Камера сместилась, на экране возникло лицо доктора Дьюма крупным планом.
– Учитывая, что голова мистера Стрита была отделена от тела, его следует считать мертвым. Ну как он может быть жив, скажите на милость?
– Однако, по всей видимости, он жив.
– Ничем не могу помочь, – отозвался доктор Дьюм, начиная понемногу нервничать. – В Талмуде есть соответствующая ссылка. Там говорится: «Предсмертная агония обезглавленного человека является признаком жизни ничуть не больше, нежели подергивание ампутированного хвоста ящерицы».
– Да, но он же ходит и разговаривает, – возразила туполицая телеведущая. – Или вы скажете, что и это – предсмертная агония?
– А кто знает доподлинно, что вообще такое предсмертная агония? – Доктор Дьюм принялся возбужденно жестикулировать. – Возможно, все это – просто-напросто повальная истерия.
– Мы засняли мистера Стрита на пленку – целых десять секунд записи, когда он открыл дверь, – возразила телеведущая. – Разве мертвецы открывают парадные двери, а потом закрывают их снова?
– Значит, он не мертв! – заорал Дьюм. – Хватит с меня дурацких вопросов!
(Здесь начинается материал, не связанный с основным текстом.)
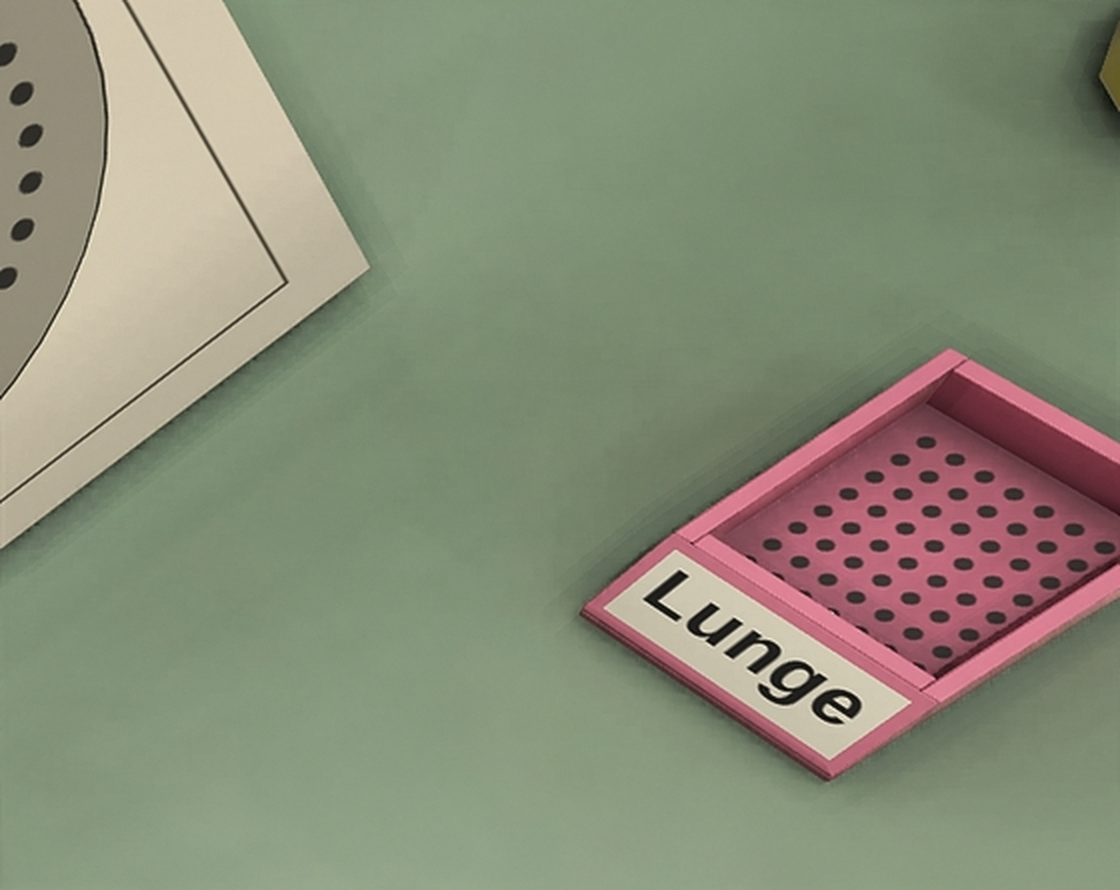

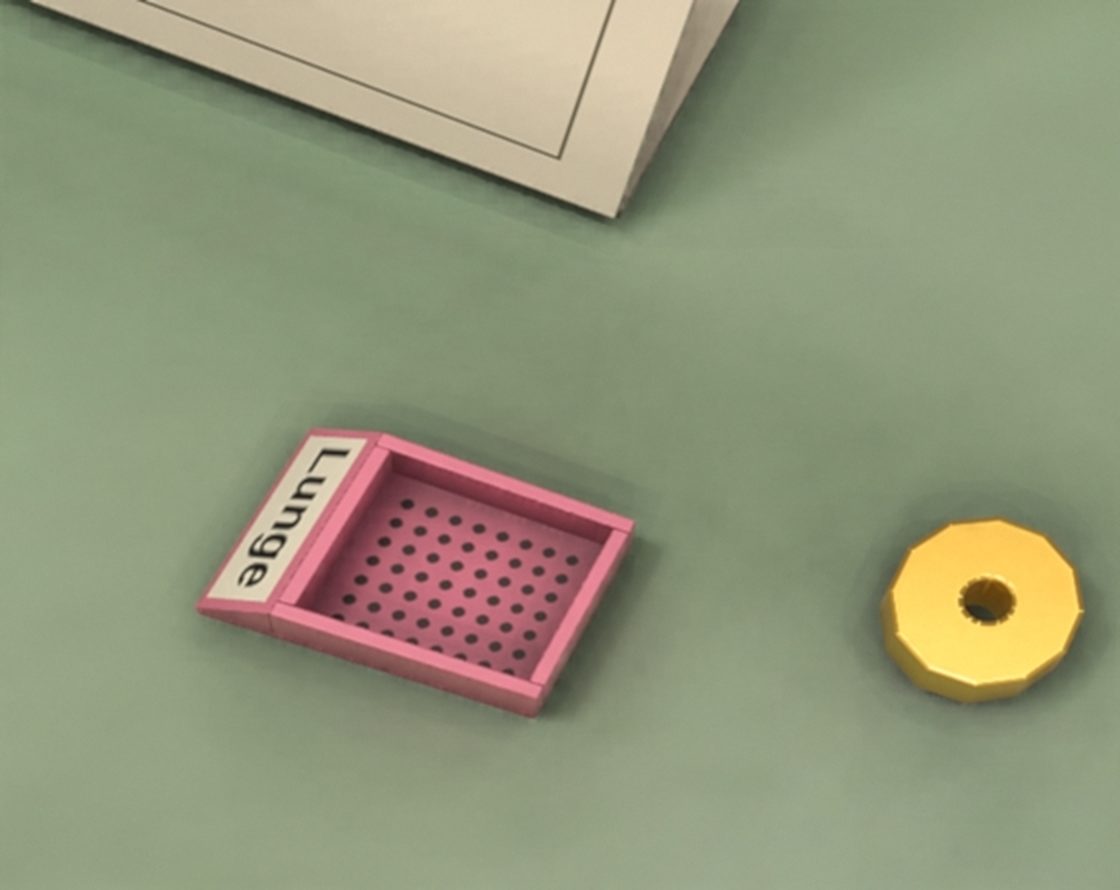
По-моему, самоочевидно, что все это – сплошное надувательство. Может, он вообще не умирал.
– Вы хотите сказать, медицине под силу успешно пришить человеческую голову к телу?
– Я этого не говорил!
Вновь прокрутили отснятый материал про беспорядки, а затем – пресловутый десятисекундный клип: Глория и Тед в халатах у парадной двери, глаза расширены, точно у сбитой машиной зверушки. И тут же – шея Теда крупным планом.
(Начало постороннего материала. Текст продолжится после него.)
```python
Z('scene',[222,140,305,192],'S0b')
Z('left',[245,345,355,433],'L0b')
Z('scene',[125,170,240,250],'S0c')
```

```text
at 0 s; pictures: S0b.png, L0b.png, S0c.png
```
– Вот, пожалуйста, – сообщила телеведущая, – ясно виден грубый шов, наложенный мистером Олденом Гроббом из морга «Айверсон, Прах, Гробб и Трупп» в Лос-Анджелесе. Как сообщают, мистер Гробб признался: «Я ничего такого особенного не сделал. Просто присобачил голову на место».
– Только что поступило новое сообщение, – объявила телеведущая. – Буквально несколько минут назад в здании Хэнкока [xi] [xi]Имеются в виду небоскребы «Джон Хэнкок сентер» (100 этажей, 1969–1971 гг.).
[Закрыть]в Чикаго имело место массовое самоубийство: тринадцать членов культа «Вы-Знаете-Он-Возвращается» выбросились из окна девяносто шестого этажа. Некоторые из них, уже у самой земли, якобы кричали: «Тедди, Тедди».